It's great. But you know what I love about it? First of all, when you have that talk ahead of time, I think teenagers and young adults respect you because you're respecting them. Secondly, they know what's being asked of them. So it's not a situation where they're having a party and you stomp in there and start screaming at people, which I've also done.

[01:07:50]

You have done that.

[01:07:51]

But I also think when you say, This is how you can be successful at my house, people want to do something to say thank you.

[01:08:01]

Yeah.

[01:08:02]

And so I feel like I earned more respect and your friends know how to be respectful in a way that I care about because of that.

[01:08:12]

Yeah.

[01:08:13]

And your kids will be mortified when you do it.

[01:08:16]

But do it anyway. They'll be mortified. Do it anyway. But also, one more thing is don't make your kid do it because if you're making your kid be like, Guys, my mom wants you to make the beds-.

[01:08:27]

They're not going to do it.

[01:08:27]

They're not going to do it. Jeannie wants to know, Mel, when do I know when it's time to walk away from a friendship?

[01:08:34]

When you're giving more than you're getting. And I want to unpack this a little bit. Here's the thing, friendships are a give and take.

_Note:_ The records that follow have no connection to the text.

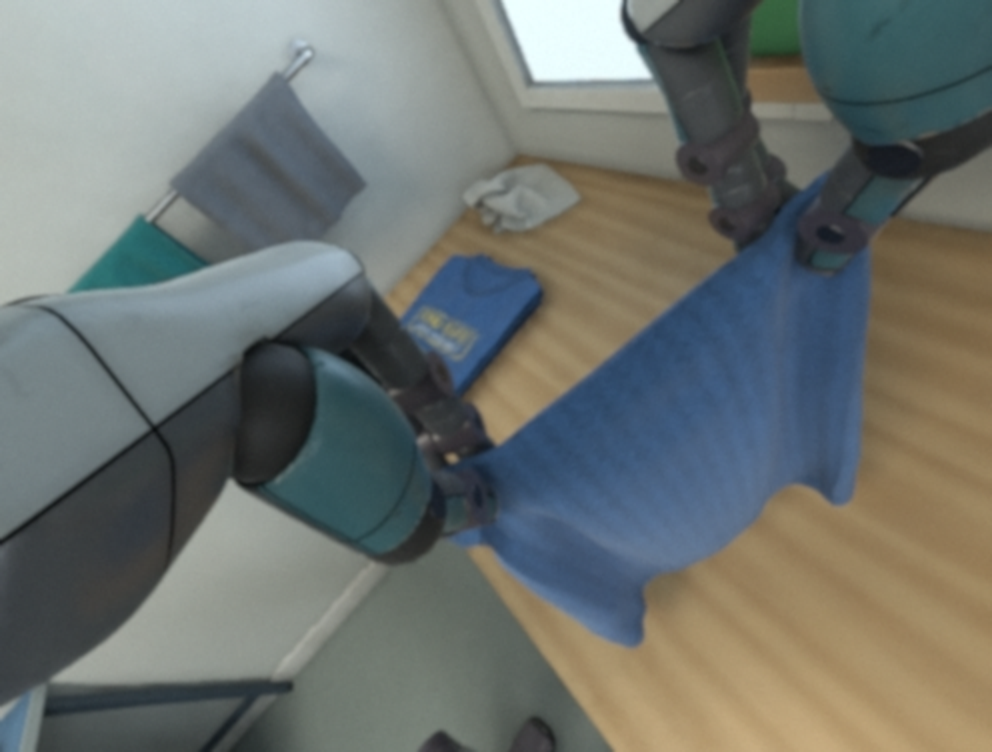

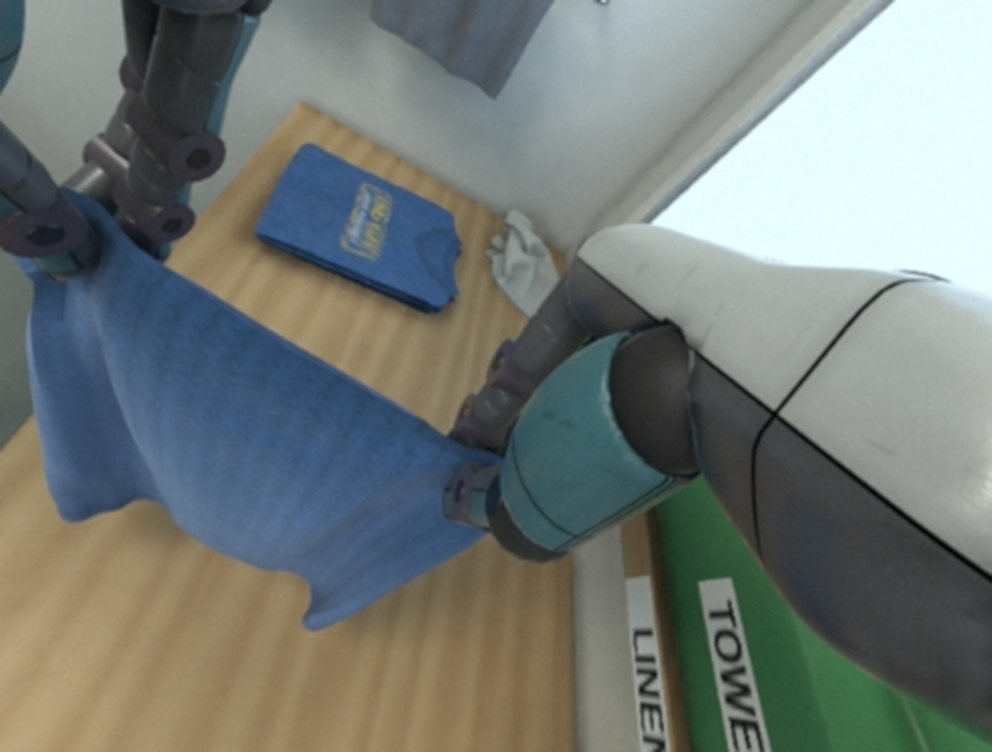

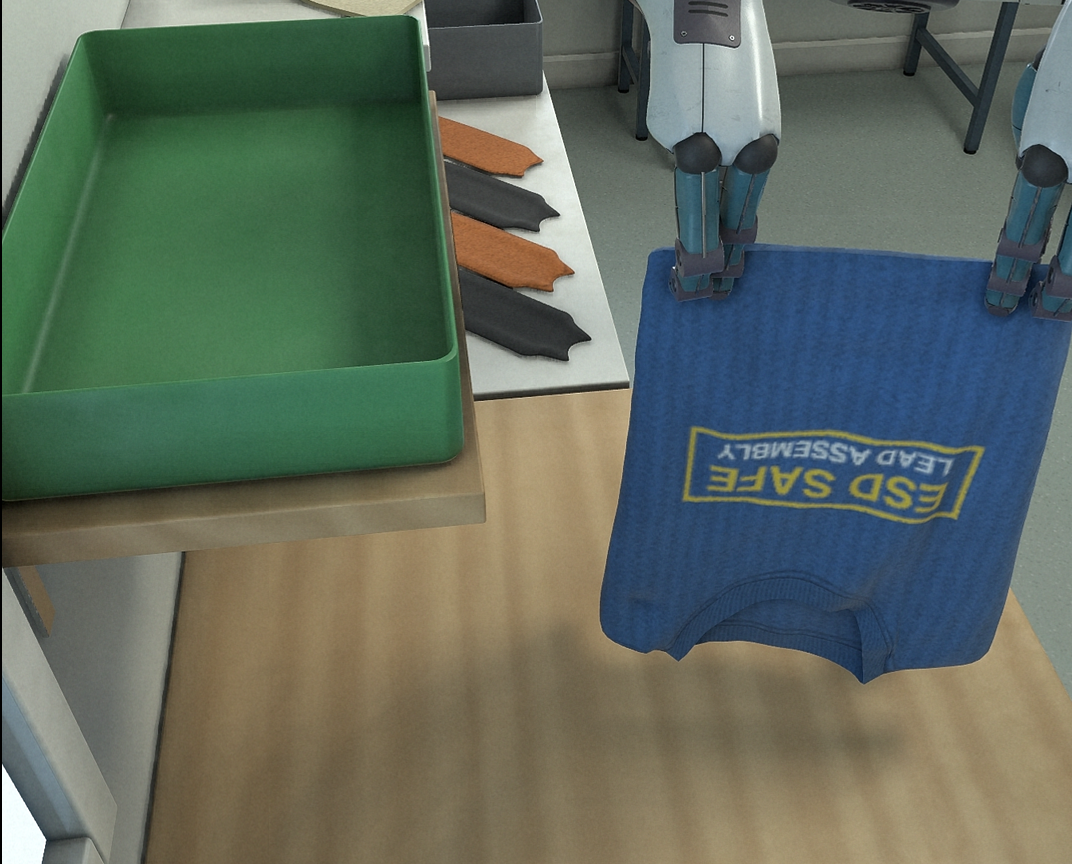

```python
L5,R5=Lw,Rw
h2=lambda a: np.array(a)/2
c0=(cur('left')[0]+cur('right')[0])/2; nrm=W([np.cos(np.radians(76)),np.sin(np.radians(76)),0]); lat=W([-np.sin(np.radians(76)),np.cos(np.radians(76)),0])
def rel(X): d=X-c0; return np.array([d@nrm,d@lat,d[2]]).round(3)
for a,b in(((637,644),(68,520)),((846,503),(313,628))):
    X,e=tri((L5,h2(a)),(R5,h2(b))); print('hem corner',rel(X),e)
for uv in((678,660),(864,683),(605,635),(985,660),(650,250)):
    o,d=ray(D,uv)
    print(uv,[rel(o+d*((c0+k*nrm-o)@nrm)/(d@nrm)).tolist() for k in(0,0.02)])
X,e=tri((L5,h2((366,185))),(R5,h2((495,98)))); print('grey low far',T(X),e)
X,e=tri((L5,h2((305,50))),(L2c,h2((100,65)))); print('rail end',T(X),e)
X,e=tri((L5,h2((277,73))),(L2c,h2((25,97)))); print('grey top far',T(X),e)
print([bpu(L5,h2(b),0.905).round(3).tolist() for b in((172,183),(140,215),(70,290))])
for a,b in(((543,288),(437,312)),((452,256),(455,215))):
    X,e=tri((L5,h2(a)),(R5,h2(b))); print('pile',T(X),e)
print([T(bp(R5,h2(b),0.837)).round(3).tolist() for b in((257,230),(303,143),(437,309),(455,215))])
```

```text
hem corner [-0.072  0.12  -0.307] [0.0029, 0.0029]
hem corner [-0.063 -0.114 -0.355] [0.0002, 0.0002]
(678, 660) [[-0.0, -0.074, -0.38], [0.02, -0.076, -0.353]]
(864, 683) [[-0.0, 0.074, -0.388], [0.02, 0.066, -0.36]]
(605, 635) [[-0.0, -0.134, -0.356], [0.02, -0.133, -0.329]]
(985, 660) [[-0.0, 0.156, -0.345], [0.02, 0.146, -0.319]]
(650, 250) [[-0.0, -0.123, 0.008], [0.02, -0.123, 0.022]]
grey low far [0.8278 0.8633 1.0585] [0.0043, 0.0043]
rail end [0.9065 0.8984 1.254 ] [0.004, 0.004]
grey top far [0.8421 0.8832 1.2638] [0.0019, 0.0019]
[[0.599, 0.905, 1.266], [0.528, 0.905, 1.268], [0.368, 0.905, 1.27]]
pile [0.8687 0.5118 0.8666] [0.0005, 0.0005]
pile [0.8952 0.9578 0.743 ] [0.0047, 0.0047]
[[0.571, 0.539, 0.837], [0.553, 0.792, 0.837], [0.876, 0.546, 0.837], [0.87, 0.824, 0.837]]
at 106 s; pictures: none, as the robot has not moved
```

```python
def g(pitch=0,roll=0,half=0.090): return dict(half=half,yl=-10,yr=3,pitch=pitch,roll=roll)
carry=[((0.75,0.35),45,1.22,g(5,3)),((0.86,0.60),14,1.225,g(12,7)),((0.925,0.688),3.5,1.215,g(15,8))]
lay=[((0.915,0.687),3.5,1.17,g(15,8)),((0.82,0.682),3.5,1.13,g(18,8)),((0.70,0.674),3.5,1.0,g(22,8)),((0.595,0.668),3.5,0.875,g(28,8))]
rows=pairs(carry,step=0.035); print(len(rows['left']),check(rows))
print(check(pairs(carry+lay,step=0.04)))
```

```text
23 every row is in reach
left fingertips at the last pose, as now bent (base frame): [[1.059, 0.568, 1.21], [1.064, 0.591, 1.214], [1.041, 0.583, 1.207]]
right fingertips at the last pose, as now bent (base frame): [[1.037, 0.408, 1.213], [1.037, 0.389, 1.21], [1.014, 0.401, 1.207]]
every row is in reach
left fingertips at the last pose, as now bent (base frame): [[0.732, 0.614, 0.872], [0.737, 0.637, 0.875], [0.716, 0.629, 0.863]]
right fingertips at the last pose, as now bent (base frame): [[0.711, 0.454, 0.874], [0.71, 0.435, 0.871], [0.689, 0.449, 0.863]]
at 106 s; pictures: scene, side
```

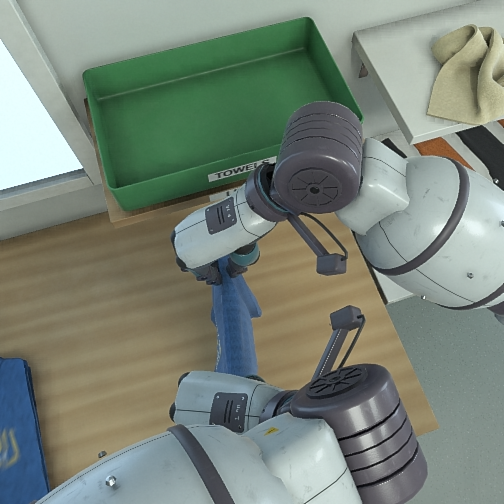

And I think it's very important when you have a friendship that if your friend is going through a hard time, that you are there for your friend, that you understand that they are not capable of pouring back into you the way that you may need them to. And part of friendship is showing up in hard times. And so when I say that, you know when a friendship is no longer worth it, when it's been a sustained feeling of you not getting back what you're putting in. It's no longer that somebody is going through postpartum depression, or they're going through a divorce, or a breakup, or they're recovering from an illness. And your role in the friendship in this moment is to be the strong one, to be the one checking in. It's a situation where it's just sustained. You're the one always making the effort. You're the one that is always asking about them. You're the one that is always making the plans. You're the one that is always reaching out, and you are not seeing that reciprocated.

[01:09:52]

And the thing about friendship that we don't think about is not everybody's supposed to be in your life forever. And I don't know where we all got this idea that you have to be lifelong friends with everybody. You're not going to be, because friendship is about energy exchange. It's about a vibe. It's about you and this person being in a place in your lives where you are able to bring out the best in one another. You're able to support one another. You can laugh together. And sometimes those are because of circumstance. It's because of where you live, or where you work, or who your kids are friends with, or who your partner is friends with. And that's how you came to be. And I talked about this with my daughter a lot about a relationship that ended, that sometimes your friendships or your relationships make a lot of sense when you share a container of college, or a job, or being of a certain relationship status, or living in a certain place. And what you'll find in life is when the container disappears, oftentimes, the binds that kept you in the friendship disappear as well.

[01:11:12]

And that's normal. And it means you are meant to pour your energy into other friendships. And so you will know when a friendship is no longer worth investing in because you have been feeling this way for a while, and you have checked in with said person, and there is not something devastating or difficult going on with them such that they need your support. And here's the other thing. If you have a friend that's been down for a long-ass time, and you have been their support system. And over the course of the years, you're not getting anything back or very little back, it's okay to pull back. It's okay to spend less energy. You're not abandoning them entirely. But nobody said that your life had to be about pouring into other people and expecting nothing in return. You get to spend your time and energy on relationships that lift you up, that fulfill you. And there's nothing selfish about it. In fact, I think it's life-sustaining when you do that.

[01:12:26]

Absolutely. So you said you could pull back. What does that look like? You don't answer their calls or their texts? What do you think that looks like.

[01:12:34]

For Genie? I think that that could look like only reaching out once every two weeks instead of once a week. It means not answering their text the moment that they text you. It means not feeling obligated to invite them to the party that they're throwing. Stop and think about, well, what are you getting in return for your effort? Is because there is a reciprocal nature to friendships. Friendships are not one way. And what you often find in a relationship is when you stop putting in the effort, the relationship completely disappears. And what you come to realize is, holy shit, this actually wasn't a friendship. This was me chasing something. And this was me thinking that the relationship was something more than what this person thought it was. And the same is true in romantic relationships. That a lot of times when you let the person reveal who they really are, you stop chasing them, you realize, oh, I was just in a relationship with the possibility and the potential of who this person and what this could be. And the second I stopped living in a fantasy and I started pulling back the chase and I just started seeing how this person showed up, I realized, Oh, shit.

[01:13:57]

I've been in a fantasy land in this relationship for a long time, pretending that it was something else. And that's a painful moment. But I'd rather you do that on your own than have somebody rip out the rug from underneath you because you were too scared or too stupid or too blind by your own fantasy or chasing or insecurity that you didn't wake up and drop the reins and realize you're the one putting in all the effort. Right.

[01:14:25]

Makes a lot of sense.

[01:14:26]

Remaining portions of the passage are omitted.